By Willy M. Amisi MD, MPH, PHD

Bien qu’elle abrite plus de 15 % de la population mondiale et porte environ un quart de la charge mondiale de morbidité, l’Afrique compte moins de 3 % des professionnels de santé du monde et à peine 1 % de la production mondiale de recherche1. De plus, la collaboration en matière de recherche entre les pays de l’Afrique subsaharienne est très faible : la Banque mondiale a démontré que la collaboration entre chercheurs se situe entre 0,9 % en Afrique de l’Ouest et centrale et 2,3 % en Afrique austral2

Les dépenses intérieures brutes en R&D (DIRD) en pourcentage du PIB de la RDC en 2017 s’élèvent à 0,41 % 3. La RDC a un ratio de chercheurs par million d’habitants inférieur à celui d’autres pays africains ayant une taille de population similaire ou comparable. De nombreux facteurs contribuent à la faiblesse des activités de recherche dans le pays, notamment le manque de  responsables de recherche adéquatement formés, des comités d’éthique de la recherche non structurés, les infrastructures de recherche inadéquates, le financement de la recherche sous-optimal, une dépendance excessive aux initiatives et financements de recherche étrangers, ainsi qu’un manque de collaboration avec d’autres centres de recherche basés en Afrique sur des programmes de recherche clés mutuellement bénéfiques.

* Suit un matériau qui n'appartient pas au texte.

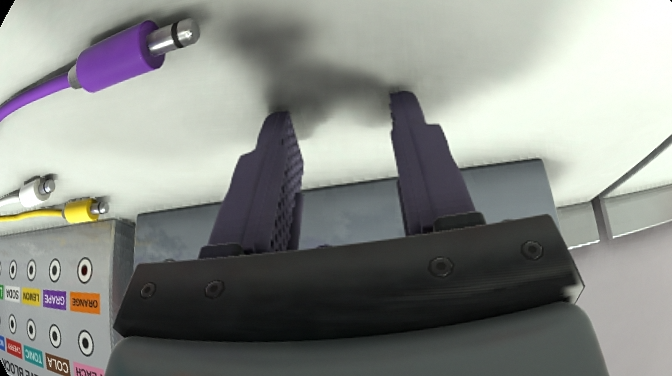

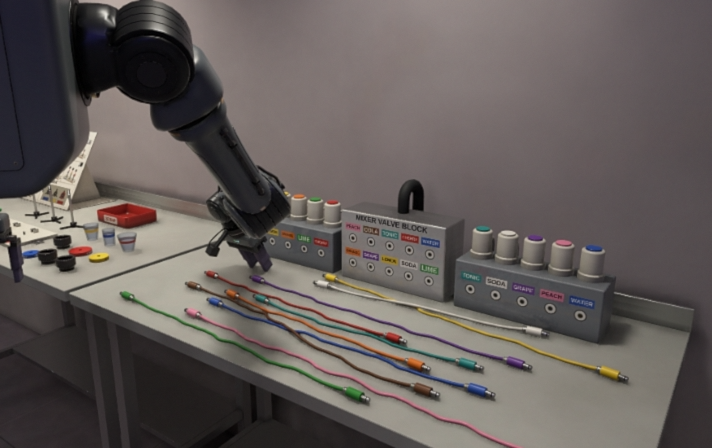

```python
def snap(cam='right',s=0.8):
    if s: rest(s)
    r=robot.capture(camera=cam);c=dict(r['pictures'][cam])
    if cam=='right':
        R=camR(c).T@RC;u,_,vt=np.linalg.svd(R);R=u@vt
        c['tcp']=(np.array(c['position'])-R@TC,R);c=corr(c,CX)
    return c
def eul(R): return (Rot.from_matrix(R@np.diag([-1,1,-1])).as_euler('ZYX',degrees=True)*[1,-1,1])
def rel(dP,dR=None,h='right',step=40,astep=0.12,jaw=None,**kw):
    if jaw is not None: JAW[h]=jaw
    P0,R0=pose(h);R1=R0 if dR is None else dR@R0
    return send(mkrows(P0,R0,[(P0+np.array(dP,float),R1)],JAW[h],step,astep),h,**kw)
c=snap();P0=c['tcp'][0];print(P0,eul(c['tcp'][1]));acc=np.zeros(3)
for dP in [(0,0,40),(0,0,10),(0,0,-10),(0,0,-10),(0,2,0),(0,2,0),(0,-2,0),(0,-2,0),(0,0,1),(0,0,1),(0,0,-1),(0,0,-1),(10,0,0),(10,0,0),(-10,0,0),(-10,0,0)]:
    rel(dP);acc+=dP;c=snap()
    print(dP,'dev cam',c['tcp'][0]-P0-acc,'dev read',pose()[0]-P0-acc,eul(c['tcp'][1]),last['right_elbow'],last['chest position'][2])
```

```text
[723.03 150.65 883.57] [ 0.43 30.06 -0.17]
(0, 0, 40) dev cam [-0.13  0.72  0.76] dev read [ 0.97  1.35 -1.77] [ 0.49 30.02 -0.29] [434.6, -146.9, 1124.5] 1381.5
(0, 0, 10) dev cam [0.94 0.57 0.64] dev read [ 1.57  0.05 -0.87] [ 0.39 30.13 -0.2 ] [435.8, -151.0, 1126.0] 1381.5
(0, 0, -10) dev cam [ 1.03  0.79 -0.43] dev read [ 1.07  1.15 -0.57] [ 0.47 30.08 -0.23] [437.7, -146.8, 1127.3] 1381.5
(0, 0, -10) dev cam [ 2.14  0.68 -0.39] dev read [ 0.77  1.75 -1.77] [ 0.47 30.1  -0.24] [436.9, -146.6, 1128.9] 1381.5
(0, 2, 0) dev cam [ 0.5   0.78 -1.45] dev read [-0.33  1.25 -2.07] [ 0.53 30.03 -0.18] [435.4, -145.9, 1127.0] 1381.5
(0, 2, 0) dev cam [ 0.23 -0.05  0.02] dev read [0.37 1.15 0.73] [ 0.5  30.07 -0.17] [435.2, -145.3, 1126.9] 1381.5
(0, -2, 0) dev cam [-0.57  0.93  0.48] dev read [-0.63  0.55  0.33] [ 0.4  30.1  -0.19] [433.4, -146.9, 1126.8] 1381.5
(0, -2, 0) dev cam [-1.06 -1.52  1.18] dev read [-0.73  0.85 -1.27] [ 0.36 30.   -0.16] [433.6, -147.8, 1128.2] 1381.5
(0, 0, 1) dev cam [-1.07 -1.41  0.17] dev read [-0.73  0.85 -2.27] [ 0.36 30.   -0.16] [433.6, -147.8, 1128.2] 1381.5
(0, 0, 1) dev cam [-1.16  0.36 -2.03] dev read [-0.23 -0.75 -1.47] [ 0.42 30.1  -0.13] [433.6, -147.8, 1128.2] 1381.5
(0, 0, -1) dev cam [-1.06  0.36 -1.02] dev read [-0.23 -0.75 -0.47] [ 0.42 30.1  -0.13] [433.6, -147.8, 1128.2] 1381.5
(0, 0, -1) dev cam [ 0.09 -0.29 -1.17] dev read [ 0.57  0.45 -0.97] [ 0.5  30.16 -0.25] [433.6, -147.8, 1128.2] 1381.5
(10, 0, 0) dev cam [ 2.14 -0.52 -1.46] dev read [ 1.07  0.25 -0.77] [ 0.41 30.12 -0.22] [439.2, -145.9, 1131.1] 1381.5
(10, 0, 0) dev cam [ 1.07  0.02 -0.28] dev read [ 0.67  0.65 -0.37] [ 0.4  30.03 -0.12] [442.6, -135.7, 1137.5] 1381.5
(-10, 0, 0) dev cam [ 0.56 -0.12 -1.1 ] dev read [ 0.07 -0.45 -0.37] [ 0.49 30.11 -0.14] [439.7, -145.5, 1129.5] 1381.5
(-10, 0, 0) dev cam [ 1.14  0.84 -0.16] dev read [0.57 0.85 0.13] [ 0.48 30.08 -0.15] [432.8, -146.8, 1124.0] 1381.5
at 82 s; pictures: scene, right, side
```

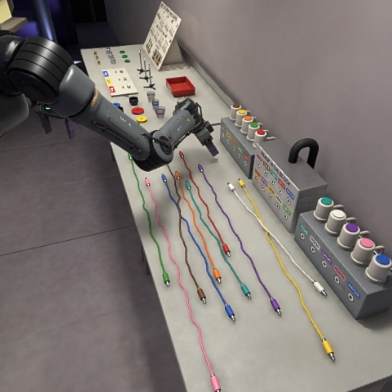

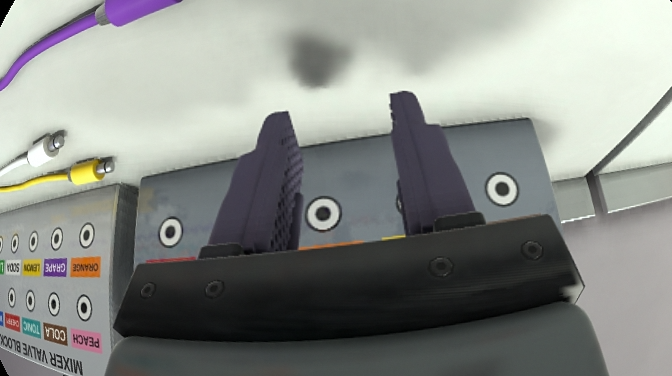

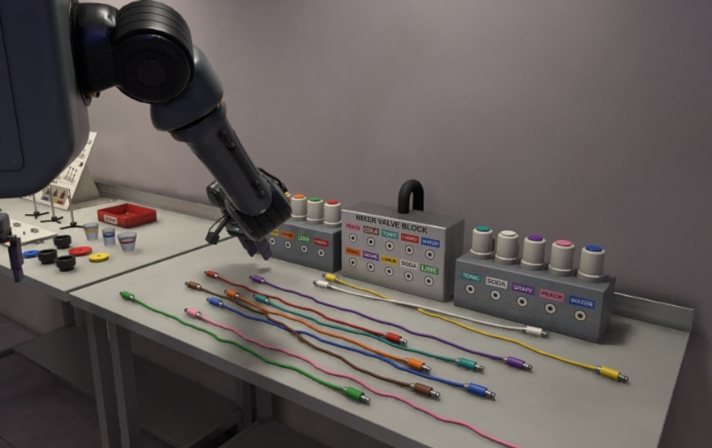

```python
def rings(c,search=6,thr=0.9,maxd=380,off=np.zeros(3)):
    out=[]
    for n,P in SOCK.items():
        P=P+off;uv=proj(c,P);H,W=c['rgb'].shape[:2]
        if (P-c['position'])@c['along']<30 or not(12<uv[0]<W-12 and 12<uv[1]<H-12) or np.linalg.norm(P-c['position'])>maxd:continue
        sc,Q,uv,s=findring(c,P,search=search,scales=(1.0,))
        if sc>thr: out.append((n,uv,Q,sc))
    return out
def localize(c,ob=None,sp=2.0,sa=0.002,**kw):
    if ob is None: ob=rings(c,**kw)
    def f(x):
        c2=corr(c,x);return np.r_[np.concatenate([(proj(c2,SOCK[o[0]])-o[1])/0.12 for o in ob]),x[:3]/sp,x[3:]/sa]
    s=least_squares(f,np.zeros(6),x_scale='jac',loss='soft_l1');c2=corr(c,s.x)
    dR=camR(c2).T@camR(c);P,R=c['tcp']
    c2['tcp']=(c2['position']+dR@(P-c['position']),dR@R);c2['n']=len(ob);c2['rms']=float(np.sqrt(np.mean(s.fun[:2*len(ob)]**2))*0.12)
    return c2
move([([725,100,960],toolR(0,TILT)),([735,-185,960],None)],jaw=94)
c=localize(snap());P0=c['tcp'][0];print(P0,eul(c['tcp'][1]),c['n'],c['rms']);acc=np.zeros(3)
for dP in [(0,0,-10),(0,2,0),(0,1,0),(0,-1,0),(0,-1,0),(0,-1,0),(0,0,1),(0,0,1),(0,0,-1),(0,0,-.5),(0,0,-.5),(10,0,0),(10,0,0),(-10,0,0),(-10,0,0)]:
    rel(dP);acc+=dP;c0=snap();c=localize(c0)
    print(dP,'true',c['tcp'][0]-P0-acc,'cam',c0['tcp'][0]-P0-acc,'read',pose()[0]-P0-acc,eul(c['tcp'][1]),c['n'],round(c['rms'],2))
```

Compte tenu de sa taille géographique et de sa population, la RDC dispose d’un immense potentiel de recherche susceptible de stimuler son développement socio-économique et d’améliorer considérablement la santé et le bien-être de sa population. Les programmes de recherche initiés et dirigés au niveau local qui se concentrent sur les problèmes et les défis nationaux ont un plus grand potentiel pour produire des résultats qui conduisent à des réformes politiques et juridiques appropriées pour stimuler des changements positifs dans la société.

Le point de départ devrait donc être l’identification de programmes de recherche sectoriels efficaces, axés sur les défis sociétaux. Dans le secteur de la santé publique en RDC, chaque domaine de ce spectre constitue un sujet de recherche. La santé maternelle et infantile, les maladies infectieuses et les épidémies, les maladies non transmissibles, les services de santé, les réformes du secteur de la santé, les ressources humaines pour la santé, etc. constituent une liste non exhaustive de domaines de santé publique largement sous-étudiés dans ce pays.

Au lendemain de la pandémie de Covid-19, la RDC dispose d’un potentiel croissant pour développer et étendre ses capacités de recherche en santé publique. La création de l’Institut national de santé publique en 2022 et le renforcement des capacités institutionnelles et opérationnelles en matière de préparation, de prévention et de contrôle des maladies aux niveaux provincial et national pendant la riposte à la COVID-19 constituent des acquis qui permettront au pays de bâtir une base solide pour intensifier la recherche en santé publique.

Le pays s’efforce également de renforcer l’environnement réglementaire dans les domaines de la bioéthique de la recherche, de la réglementation pharmaceutique, des essais cliniques et de la recherche biomédicale. Au niveau régional, le Centre africain de contrôle et de prévention des maladies (CDC Afrique), en collaboration avec le Forum des essais cliniques de l’OMS, a élaboré une feuille de route pour optimiser l’efficacité et l’impact de l’écosystème africain des essais cliniques4

Il existe cependant un besoin urgent de renforcer la gouvernance de la recherche en santé sur le continent en général et dans le pays en particulier afin de développer des politiques solides de recherche en santé, des plans stratégiques cohérents, une surveillance éthique efficace et de construire une infrastructure solide qui améliorera l’investissement du secteur privé et la commercialisation des résultats de la recherche. Il est également nécessaire d’élaborer et de mettre en œuvre des politiques publiques encourageant les investissements privés et l’aide internationale au développement pour soutenir les activités de recherche dans le pays. Cela aura un impact positif net sur le développement des infrastructures de recherche en santé publique, telles que les laboratoires, les centres d’essais cliniques et les équipements.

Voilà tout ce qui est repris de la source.